Música y necrofilia

Víctor Pliego | Catedrático del Real Conservatorio Superior de Música de Madrid

Los melómanos son devoradores de cadáveres. El repertorio principal de la música clásica está formado por obras de siglos pasados, de compositores muertos. La necrofilia musical es un fenómeno relativamente moderno que además sintoniza con la denominación de unas instituciones educativas: los conservatorios.

El amor por la taxidermia convive con la renovación vivificadora, especialmente visible en los teatros de ópera que ponen todo su empeño en modernizar el género a través de puestas en escena muy llamativas. Pretenden extraer la sustancia emocional de los títulos consagrados, reemplazando contextos, situaciones y acotaciones por aportaciones propias, para sintonizar con la sensibilidad del público actual. En realidad, subestiman la capacidad de los espectadores y tratan de justificar desestructuraciones, interpolaciones y palimpsestos, más propios de una producción experimental y completamente nueva: de un estreno.

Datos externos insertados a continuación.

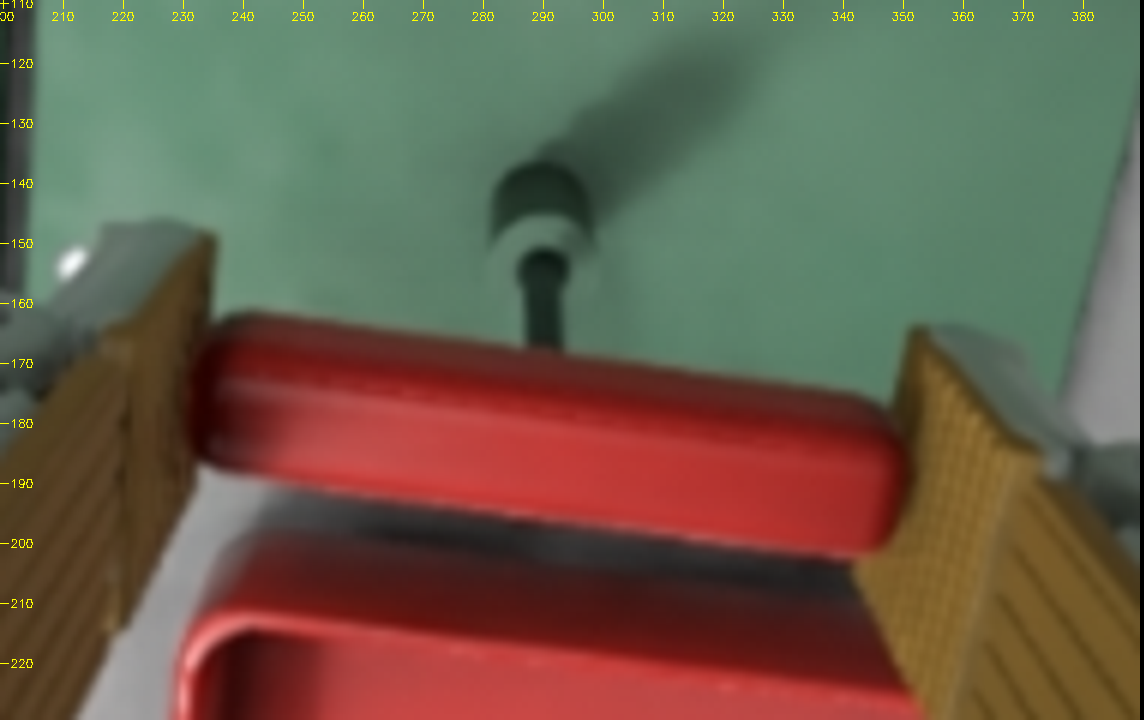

Pero el aprovechamiento del valioso patrimonio operístico es irresistible para muchos directores de escena por todo lo que significa de resonancia, de recursos, de poder y de prestigio. El patrimonio inmaterial se deja manipular fácilmente, mucho más que el de naturaleza física. Sin llegar a los extremos de la lírica, la interpretación musical clásica se ha ido adaptando natural e inconscientemente a los cambios y a las modas de cada momento. Esta evolución ha cobrado fuerza con las versiones históricas que aportan una coherencia y una fuerza perfectamente compatibles con la fantasía y la diversidad. Solo hace falta sacar las orejas a pasear por conciertos y grabaciones (con la perspectiva de todo un siglo) para descubrir que lo histórico es muy actual y que no tiene nada que ver con momias acartonadas.

Tal vez la formación de los intérpretes podría abordar estas discusiones, especialmente en los conservatorios superiores. La creación no muy remota de departamentos de música antigua ha sido un gran aliciente. Cabe preguntarse qué presencia hay en la enseñanza musical de estos apasionantes debates interpretativos y qué reflexiones se hacen en las aulas a la hora de poner en pie la música de cualquier tiempo, incluido el presente.